You need to define your concept of operations carefully.

   An instrumented application can include its tracepoint provider in several 
ways.

   One is static inclusion: the application will always be traceable, but any 
change to the tracepoints requires a recompilation of the app, plus the 
tracepoint events it produces should not be shared with any other application 
(I say 'should' because they can, but it's a bad idea to do so).

   Another is dynamic inclusion with static awareness: the application will 
always be traceable, but will refuse to run if does not find the tracepoint 
provider library (typically provided by LD_PRELOAD). The tracepoint events can 
be shared with other applications.

   The third is dynamic inclusion without static awareness: this operates as 
the previous, except that when the app does not find the tracepoint provider it 
runs normally but is not traceable. Turning off traceability in this way does 
give you a very small gain in performance.
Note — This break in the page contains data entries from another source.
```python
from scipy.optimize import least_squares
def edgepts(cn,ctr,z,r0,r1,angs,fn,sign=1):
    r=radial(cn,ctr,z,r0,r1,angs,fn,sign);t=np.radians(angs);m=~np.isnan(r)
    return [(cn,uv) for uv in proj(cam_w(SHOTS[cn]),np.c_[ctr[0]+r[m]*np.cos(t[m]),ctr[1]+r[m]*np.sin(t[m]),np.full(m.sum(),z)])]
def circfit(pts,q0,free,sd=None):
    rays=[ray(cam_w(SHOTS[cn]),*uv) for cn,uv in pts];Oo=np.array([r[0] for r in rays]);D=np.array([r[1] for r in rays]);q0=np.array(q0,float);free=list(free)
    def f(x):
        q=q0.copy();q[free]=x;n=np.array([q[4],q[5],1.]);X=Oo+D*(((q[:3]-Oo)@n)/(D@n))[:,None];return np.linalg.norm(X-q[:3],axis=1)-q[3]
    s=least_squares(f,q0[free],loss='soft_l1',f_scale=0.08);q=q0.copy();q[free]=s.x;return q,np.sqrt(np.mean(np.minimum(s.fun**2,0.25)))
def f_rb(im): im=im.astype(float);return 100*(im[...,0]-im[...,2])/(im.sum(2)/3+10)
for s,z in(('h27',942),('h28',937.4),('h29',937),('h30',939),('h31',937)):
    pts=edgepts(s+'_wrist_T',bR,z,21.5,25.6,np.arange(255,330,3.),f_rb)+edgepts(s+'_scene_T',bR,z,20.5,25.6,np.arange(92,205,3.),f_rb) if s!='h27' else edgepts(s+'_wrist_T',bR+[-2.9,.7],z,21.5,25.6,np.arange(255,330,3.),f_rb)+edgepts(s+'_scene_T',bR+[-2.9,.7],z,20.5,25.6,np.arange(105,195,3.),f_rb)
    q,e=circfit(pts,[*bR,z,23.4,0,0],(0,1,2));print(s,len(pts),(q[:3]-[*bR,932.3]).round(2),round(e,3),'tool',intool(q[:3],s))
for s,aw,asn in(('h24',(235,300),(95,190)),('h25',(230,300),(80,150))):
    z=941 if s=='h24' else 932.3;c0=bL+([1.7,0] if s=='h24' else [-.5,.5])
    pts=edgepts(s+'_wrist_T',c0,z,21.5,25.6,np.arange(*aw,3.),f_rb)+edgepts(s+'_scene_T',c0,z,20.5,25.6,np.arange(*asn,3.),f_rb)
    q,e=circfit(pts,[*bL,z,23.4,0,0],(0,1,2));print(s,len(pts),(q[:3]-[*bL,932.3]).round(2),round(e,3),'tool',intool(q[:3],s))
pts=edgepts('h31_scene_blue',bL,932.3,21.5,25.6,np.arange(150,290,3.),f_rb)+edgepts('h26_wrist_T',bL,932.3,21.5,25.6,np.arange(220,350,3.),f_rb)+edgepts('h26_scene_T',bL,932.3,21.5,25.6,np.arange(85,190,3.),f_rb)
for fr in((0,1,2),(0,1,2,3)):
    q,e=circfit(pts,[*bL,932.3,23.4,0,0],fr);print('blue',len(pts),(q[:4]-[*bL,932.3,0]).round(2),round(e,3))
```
   The last is fully dynamic inclusion: the app is responsible for its own 
traceability because it loads and unloads its tracepoint provider itself (using 
dlopen and dlclose). This is more intrusive as the app's code needs to include 
this aspect, possibly reflected in its user interface (by a menu item, for 
instance). On the good side it does mean you get the slight performance gain on 
demand.

   If the very slight loss of performance due to tracing doesn't bother you, 
your best bet is probably dynamic inclusion without static awareness (third 
option). LTTng can then be configured to capture your app's traces using an 
on-disc circular buffer (see the tracefile-size and tracefile-count options of 
the enable-channel command). When your app misbehaves, you suspend it, suspend 
tracing (lttng stop), and copy the trace to a working directory. You can then 
babeltrace it or use the Eclipse LTTng views to analyse the trace. This works 
even better if your app is run multiple times, because then LTTng will capture 
each running separately (see the buffers-pid and buffers-uid options of the 
enable-channel command). You only need to remember to flush the older traces 
once you've decided you don't need them anymore.

Daniel U. Thibault
Protection des systèmes et contremesures (PSC) | Systems Protection & 
Countermeasures (SPC)
Cyber sécurité pour les missions essentielles (CME) | Mission Critical Cyber 
Security (MCCS)
R & D pour la défense Canada - Valcartier (RDDC Valcartier) | Defence R&D 
Canada - Valcartier (DRDC Valcartier)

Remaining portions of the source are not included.